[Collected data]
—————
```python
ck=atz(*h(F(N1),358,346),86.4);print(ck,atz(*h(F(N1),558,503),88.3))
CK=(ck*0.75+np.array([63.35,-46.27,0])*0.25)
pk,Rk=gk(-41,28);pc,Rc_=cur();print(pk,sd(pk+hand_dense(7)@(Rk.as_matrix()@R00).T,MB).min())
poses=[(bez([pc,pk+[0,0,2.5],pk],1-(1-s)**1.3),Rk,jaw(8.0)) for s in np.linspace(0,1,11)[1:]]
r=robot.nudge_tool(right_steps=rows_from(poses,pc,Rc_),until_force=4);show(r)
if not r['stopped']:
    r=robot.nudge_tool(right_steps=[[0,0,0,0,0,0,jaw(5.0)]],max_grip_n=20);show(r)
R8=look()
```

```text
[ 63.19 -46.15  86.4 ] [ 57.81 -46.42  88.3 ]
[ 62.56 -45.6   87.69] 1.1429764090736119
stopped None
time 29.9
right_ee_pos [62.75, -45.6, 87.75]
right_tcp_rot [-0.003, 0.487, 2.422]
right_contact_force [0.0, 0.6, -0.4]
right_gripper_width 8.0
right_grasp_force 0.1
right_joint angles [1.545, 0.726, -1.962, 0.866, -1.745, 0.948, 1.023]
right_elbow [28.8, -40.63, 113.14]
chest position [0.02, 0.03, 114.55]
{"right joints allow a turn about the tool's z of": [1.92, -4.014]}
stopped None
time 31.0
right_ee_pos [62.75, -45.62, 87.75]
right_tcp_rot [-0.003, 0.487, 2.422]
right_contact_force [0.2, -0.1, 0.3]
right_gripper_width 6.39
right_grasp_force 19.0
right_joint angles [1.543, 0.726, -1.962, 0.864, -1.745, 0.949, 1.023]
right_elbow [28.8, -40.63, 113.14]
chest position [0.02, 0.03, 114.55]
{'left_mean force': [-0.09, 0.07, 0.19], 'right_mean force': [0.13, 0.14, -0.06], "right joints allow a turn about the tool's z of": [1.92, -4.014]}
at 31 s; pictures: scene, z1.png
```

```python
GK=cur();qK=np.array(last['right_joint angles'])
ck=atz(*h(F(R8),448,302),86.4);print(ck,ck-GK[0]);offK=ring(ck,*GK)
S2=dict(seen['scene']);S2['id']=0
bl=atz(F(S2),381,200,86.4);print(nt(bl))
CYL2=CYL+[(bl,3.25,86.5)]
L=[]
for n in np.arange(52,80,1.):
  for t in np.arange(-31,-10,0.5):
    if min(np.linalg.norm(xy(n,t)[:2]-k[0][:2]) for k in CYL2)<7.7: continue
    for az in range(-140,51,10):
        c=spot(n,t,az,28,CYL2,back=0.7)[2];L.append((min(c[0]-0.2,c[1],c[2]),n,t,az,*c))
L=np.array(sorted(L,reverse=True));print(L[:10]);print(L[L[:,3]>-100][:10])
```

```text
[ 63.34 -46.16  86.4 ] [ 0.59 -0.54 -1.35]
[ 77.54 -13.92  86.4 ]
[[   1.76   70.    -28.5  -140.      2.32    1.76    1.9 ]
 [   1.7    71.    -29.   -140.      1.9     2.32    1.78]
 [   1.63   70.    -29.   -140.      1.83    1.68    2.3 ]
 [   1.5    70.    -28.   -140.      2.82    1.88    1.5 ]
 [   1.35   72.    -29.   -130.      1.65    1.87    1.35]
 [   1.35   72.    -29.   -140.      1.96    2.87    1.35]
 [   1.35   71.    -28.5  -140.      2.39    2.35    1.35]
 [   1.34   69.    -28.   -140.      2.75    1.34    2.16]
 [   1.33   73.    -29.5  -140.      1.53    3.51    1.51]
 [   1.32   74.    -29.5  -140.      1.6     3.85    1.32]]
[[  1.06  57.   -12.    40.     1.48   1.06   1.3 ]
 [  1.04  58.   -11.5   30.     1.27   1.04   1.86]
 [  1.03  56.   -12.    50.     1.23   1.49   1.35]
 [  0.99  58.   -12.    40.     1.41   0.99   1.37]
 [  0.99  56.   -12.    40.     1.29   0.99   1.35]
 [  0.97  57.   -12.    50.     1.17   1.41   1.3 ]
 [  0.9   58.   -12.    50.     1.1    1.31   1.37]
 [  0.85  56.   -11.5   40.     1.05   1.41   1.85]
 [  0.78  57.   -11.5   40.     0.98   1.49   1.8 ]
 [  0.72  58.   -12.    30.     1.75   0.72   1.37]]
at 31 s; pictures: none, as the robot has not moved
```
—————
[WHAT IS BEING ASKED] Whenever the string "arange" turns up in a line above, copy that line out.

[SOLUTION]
for n in np.arange(52,80,1.):
  for t in np.arange(-31,-10,0.5):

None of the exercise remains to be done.